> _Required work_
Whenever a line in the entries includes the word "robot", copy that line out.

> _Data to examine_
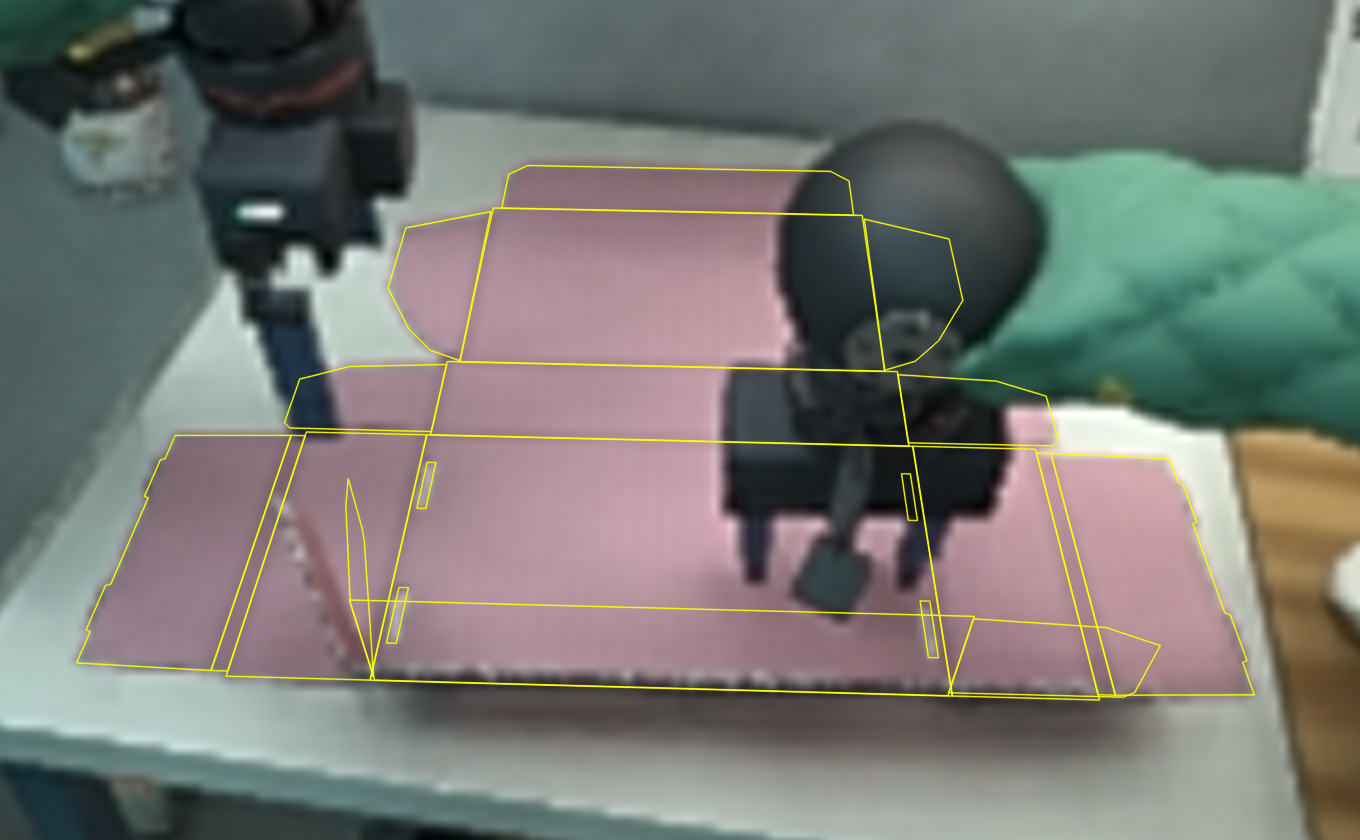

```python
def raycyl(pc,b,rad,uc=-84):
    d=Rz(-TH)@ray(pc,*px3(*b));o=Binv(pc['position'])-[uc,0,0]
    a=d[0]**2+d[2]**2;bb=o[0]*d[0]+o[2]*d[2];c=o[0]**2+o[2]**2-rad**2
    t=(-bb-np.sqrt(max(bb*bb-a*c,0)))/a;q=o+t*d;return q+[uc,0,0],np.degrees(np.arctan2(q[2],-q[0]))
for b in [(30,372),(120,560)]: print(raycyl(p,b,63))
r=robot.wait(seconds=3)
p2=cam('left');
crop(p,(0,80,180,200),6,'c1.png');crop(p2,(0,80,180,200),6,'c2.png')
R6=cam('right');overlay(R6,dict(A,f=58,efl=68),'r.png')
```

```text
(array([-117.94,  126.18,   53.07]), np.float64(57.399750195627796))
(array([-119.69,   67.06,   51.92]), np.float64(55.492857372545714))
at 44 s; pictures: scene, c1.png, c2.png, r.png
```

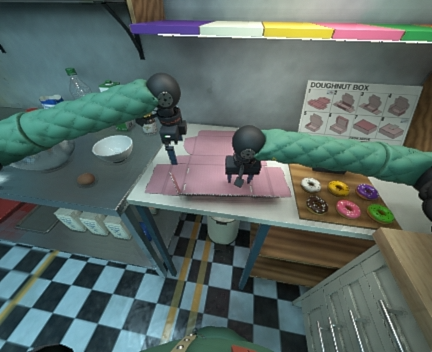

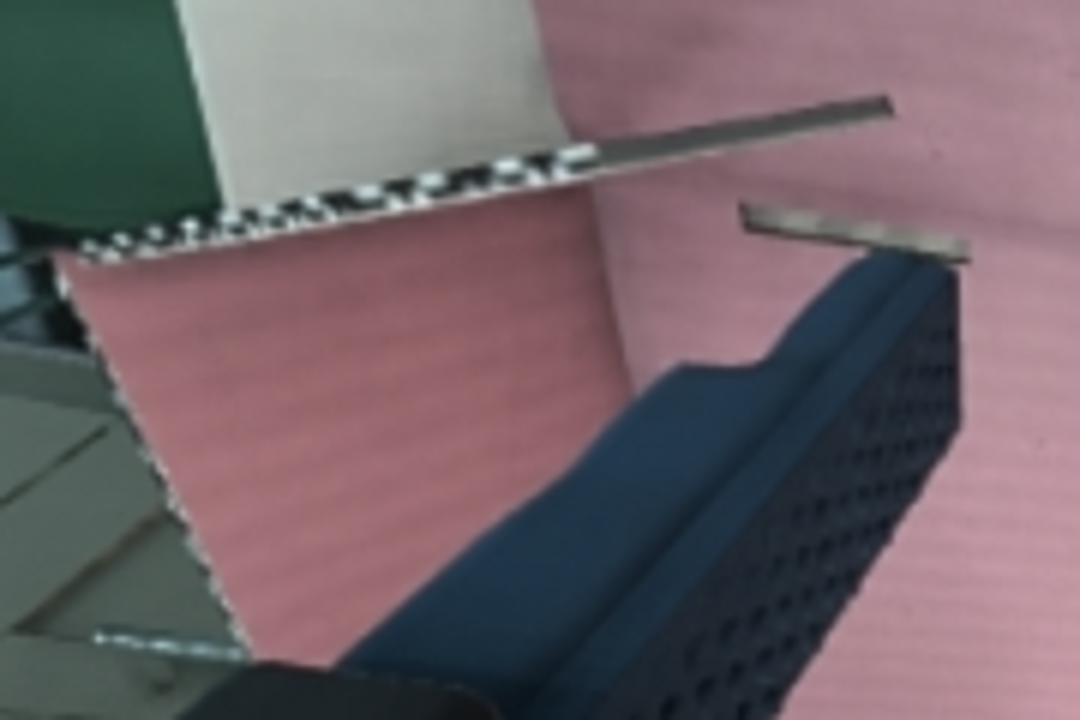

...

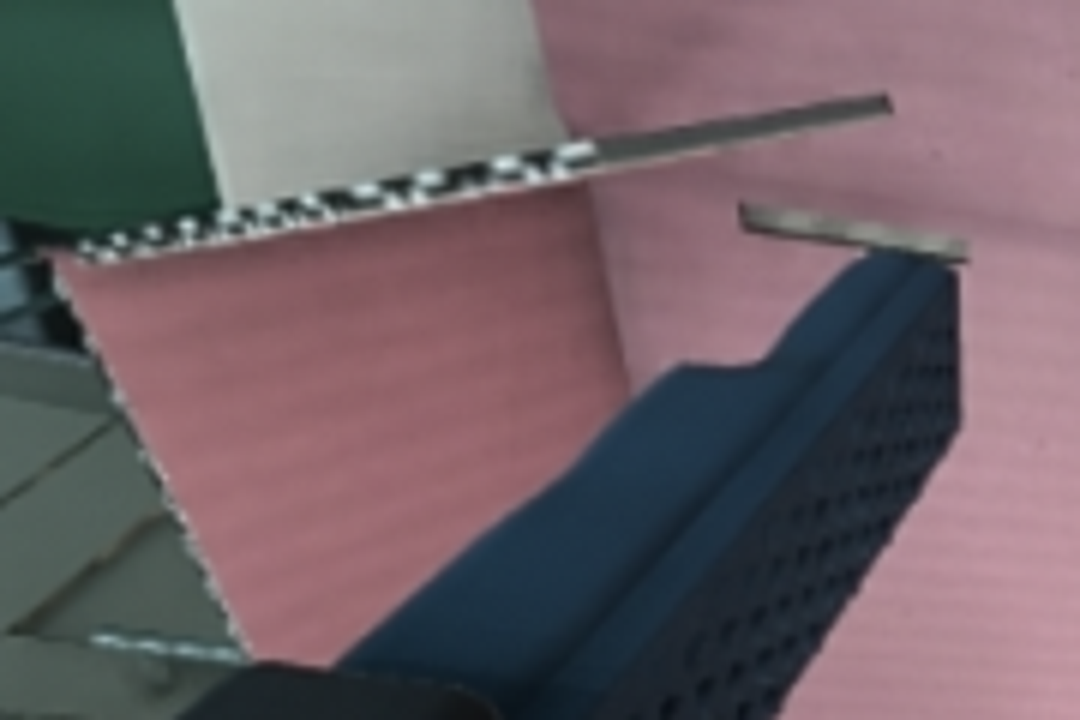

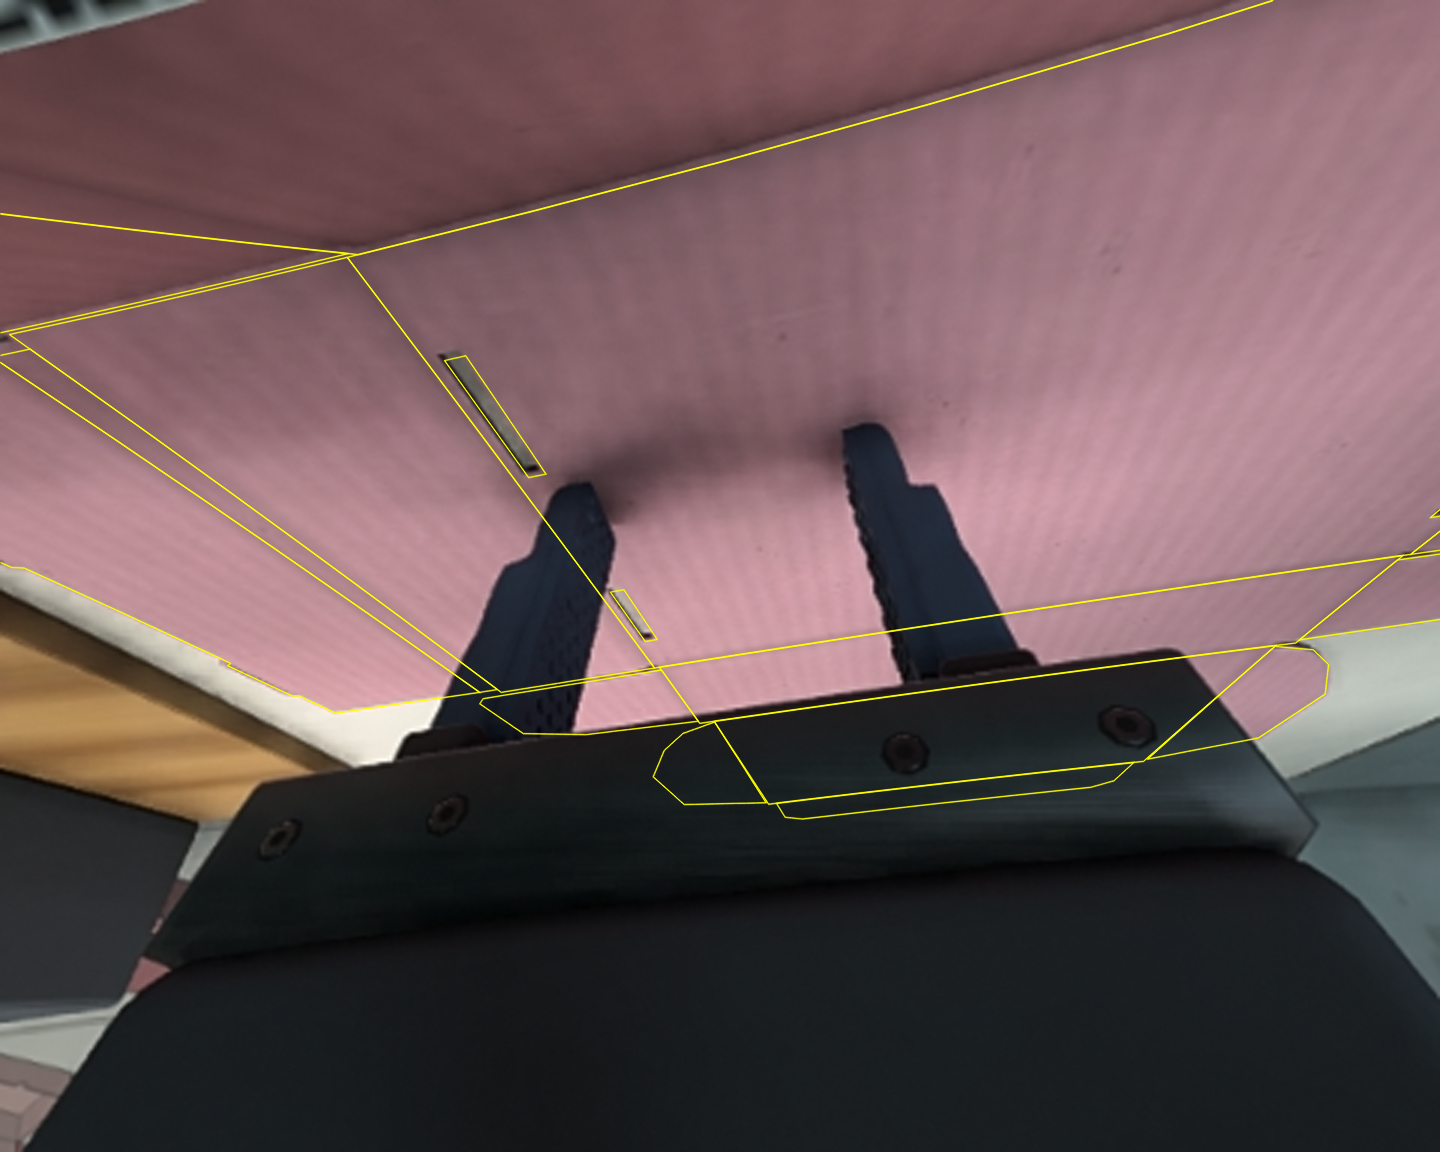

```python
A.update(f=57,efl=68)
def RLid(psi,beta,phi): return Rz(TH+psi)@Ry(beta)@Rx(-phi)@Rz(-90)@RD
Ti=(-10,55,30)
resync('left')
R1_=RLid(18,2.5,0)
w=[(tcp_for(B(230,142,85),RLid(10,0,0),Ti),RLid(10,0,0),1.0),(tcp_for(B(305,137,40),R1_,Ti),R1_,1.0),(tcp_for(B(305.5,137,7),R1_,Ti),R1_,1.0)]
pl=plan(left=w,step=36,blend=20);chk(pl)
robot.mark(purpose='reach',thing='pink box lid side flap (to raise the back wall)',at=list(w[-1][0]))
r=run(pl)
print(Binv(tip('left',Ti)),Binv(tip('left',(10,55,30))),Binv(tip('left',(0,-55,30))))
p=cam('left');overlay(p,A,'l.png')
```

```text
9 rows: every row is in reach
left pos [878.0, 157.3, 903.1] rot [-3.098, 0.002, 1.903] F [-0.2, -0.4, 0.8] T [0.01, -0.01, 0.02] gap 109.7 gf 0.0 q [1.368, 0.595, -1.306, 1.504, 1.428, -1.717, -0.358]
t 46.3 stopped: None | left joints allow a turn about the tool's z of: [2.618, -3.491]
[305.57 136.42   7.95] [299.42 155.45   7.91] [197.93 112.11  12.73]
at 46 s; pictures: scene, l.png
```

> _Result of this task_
r=robot.wait(seconds=3)
robot.mark(purpose='reach',thing='pink box lid side flap (to raise the back wall)',at=list(w[-1][0]))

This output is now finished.